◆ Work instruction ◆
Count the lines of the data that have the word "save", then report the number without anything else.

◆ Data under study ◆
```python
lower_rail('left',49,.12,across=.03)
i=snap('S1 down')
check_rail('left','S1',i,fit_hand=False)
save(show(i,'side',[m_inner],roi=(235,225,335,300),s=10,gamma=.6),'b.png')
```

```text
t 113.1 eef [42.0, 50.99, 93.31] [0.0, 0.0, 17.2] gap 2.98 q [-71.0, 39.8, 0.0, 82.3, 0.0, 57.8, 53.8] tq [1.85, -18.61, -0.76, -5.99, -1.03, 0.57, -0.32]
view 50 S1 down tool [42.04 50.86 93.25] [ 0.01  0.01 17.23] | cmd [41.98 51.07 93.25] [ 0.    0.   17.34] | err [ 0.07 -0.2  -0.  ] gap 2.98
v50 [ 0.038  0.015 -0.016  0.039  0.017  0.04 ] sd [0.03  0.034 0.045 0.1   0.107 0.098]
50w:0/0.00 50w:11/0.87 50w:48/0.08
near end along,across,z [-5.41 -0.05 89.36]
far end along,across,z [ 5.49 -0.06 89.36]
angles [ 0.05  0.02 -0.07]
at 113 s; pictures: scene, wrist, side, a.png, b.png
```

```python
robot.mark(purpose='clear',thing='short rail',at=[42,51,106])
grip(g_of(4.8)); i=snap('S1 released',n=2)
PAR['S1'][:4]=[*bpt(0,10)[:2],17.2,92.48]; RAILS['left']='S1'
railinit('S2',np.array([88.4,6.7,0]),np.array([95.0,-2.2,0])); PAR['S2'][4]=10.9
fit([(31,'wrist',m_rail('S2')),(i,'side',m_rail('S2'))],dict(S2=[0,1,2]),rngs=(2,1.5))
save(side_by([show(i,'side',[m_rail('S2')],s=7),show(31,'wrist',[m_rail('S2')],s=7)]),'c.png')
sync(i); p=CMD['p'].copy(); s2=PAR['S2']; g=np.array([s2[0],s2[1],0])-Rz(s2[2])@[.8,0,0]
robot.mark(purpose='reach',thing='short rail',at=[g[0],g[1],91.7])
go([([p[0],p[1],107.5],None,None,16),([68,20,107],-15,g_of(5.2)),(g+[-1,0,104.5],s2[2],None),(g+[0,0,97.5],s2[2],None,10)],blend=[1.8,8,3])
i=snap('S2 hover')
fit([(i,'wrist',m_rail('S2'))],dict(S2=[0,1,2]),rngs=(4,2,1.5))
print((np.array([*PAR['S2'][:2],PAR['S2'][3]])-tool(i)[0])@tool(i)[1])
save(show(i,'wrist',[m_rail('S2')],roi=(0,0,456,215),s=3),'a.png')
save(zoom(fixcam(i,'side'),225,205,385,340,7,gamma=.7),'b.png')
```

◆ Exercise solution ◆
4